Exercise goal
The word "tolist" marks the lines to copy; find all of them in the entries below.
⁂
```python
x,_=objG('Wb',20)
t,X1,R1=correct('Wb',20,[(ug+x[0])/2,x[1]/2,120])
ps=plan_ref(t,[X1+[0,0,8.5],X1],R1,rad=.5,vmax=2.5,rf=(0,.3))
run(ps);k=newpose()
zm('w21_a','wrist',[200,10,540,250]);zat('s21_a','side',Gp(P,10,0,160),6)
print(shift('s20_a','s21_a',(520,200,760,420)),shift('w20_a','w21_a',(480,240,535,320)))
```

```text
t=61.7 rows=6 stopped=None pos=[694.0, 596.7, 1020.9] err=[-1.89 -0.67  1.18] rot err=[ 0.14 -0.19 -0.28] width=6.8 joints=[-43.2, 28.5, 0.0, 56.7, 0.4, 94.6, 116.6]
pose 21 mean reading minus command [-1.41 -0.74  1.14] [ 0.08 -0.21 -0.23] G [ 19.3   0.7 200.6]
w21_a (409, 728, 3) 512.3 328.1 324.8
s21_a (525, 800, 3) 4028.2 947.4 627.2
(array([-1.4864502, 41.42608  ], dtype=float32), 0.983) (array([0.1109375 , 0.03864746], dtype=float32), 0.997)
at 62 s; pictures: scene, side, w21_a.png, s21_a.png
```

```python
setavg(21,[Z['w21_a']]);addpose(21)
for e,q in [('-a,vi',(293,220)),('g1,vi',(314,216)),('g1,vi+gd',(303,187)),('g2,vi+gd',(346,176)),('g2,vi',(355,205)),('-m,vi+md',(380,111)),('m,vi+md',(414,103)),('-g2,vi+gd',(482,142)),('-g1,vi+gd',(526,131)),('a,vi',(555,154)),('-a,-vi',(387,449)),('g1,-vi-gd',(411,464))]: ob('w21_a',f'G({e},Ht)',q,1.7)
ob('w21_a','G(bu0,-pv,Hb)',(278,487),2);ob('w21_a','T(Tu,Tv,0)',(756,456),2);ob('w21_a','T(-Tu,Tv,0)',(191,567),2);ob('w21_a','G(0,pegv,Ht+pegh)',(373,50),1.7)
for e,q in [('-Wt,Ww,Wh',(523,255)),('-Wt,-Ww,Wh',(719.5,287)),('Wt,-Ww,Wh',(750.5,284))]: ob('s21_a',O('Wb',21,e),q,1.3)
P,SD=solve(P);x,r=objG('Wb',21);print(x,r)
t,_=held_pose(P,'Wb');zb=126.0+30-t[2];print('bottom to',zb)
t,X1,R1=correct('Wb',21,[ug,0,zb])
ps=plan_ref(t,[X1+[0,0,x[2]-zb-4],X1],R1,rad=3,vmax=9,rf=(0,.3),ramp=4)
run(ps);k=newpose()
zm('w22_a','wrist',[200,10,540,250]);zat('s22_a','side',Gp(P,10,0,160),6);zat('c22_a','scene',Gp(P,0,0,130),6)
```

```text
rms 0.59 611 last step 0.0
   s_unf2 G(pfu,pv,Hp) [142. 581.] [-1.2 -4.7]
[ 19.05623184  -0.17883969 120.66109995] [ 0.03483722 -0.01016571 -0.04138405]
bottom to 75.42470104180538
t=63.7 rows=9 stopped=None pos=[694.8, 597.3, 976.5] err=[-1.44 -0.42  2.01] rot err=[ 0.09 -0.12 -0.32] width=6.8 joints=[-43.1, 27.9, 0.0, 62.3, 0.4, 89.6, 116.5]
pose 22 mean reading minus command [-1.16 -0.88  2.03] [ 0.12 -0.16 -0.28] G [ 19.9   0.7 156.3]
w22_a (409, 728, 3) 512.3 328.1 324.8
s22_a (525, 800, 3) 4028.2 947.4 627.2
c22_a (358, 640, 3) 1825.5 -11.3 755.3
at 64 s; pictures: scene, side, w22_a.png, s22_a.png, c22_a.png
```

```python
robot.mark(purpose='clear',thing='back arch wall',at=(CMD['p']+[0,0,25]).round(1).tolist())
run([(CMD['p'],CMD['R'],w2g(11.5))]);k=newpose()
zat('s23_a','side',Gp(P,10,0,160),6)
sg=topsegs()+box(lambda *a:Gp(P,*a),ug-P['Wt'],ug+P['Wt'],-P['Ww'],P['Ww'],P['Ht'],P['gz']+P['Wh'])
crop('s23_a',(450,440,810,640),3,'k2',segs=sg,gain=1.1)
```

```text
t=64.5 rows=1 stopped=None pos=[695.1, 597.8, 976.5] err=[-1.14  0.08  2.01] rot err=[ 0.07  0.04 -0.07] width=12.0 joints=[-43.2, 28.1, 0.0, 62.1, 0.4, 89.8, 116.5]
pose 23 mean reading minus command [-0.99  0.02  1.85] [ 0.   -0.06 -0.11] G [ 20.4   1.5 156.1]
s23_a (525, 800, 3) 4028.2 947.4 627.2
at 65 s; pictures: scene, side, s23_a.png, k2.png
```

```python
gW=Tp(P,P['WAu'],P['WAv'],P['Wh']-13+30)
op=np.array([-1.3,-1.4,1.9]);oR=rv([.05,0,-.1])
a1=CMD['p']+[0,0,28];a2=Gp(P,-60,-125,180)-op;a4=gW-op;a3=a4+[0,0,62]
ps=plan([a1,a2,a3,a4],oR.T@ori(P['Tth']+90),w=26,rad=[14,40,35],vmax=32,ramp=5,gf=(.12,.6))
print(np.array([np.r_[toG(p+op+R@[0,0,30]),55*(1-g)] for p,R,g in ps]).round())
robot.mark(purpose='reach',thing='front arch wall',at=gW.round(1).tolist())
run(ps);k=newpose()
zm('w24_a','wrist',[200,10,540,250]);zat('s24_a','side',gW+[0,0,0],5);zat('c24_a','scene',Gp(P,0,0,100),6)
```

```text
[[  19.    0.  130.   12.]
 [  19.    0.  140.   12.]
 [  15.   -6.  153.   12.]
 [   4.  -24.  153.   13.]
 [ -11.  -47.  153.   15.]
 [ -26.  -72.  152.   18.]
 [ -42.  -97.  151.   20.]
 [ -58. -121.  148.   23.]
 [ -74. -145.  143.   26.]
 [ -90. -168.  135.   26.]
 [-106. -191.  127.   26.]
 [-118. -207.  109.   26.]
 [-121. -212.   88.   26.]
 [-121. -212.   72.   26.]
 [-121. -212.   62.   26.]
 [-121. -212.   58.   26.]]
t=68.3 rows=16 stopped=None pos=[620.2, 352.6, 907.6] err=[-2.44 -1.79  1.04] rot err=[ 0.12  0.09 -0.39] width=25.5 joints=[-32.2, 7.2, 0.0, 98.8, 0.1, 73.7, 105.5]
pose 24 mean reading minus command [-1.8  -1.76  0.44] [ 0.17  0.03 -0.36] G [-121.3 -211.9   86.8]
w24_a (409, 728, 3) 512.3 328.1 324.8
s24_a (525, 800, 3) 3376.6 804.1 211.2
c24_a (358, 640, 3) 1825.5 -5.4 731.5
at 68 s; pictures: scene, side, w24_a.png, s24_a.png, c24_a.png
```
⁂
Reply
robot.mark(purpose='clear',thing='back arch wall',at=(CMD['p']+[0,0,25]).round(1).tolist())
robot.mark(purpose='reach',thing='front arch wall',at=gW.round(1).tolist())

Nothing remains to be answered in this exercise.